Jean-Baptiste Camille Corot
Das Mädchen mit der Rose, um 1860/65
Neben seinen großen träumerischen Landschaftsbildern ist Corot vor allem für seine Ölskizzen berühmt. Das Mädchen mit der Rose zeigt ein Modell in seinem Atelier. Das souverän komponierte Bild ist vom Zentrum zu den Rändern hin zunehmend locker skizziert. Das Gesicht der Frau, die ein einfaches Kleid und schlichten Schmuck trägt, ist verschattet. Über die entblößte Schulter fällt ein Lichtschein auf ihr Dekolleté, wo sie mit der rechten Hand eine Rose vor den Ausschnitt ihres Kleides hält.
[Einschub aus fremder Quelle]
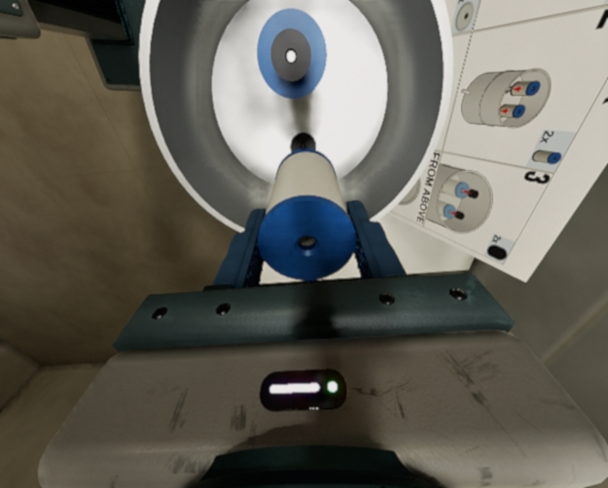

Im Halbdunkel des Bildrandes fasst sie mit der anderen Hand an ihr Haar. Von dort lenkte Corot den Blick über den Farbakzent des roten Ohrrings zurück auf die Blüte im Zentrum. Mit der auf sich selbst bezogenen Haltung und dem abgewandten Blick steht die Dargestellte nah an den Betrachtern und ist zugleich in ihrem eigenen Bezugsrahmen verankert. Präzise erfasste Corot die Haltung seines Modells zwischen Präsenz und Rückzug, malerischer Pose und eigener Empfindung. Passend dazu beließ er das Gemälde in einem ausgewogenen Zustand zwischen Skizze und Vollendung.